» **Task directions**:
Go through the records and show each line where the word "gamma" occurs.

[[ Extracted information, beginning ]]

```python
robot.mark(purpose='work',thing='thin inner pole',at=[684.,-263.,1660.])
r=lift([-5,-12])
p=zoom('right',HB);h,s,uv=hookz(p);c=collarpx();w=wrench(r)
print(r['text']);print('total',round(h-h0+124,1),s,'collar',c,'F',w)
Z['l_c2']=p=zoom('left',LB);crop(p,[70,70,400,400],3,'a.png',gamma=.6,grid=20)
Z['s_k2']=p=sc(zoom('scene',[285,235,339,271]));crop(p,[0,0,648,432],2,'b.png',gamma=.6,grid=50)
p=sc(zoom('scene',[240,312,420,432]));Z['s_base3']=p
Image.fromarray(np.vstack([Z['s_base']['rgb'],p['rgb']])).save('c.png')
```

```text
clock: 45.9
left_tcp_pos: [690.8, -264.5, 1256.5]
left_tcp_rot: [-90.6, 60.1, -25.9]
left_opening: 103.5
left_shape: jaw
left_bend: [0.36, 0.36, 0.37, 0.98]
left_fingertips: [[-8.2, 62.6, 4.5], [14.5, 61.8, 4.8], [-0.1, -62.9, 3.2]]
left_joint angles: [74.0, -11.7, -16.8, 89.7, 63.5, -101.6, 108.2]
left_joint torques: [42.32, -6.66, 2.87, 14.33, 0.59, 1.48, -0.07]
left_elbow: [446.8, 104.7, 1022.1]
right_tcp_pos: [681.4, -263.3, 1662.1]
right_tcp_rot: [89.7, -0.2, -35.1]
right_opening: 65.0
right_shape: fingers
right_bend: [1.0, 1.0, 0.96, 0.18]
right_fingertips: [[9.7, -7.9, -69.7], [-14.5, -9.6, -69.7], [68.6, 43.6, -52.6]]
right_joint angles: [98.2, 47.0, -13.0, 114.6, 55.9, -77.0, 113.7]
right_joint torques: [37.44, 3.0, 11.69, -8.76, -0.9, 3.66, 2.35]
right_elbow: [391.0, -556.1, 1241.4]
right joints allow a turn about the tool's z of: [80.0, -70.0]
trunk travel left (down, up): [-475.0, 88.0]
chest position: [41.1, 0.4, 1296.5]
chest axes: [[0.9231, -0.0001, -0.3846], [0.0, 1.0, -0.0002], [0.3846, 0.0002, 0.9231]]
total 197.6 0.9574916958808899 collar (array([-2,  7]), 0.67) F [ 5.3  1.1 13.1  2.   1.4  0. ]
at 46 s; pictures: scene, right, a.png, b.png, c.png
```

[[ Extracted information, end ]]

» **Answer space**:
Z['l_c2']=p=zoom('left',LB);crop(p,[70,70,400,400],3,'a.png',gamma=.6,grid=20)
Z['s_k2']=p=sc(zoom('scene',[285,235,339,271]));crop(p,[0,0,648,432],2,'b.png',gamma=.6,grid=50)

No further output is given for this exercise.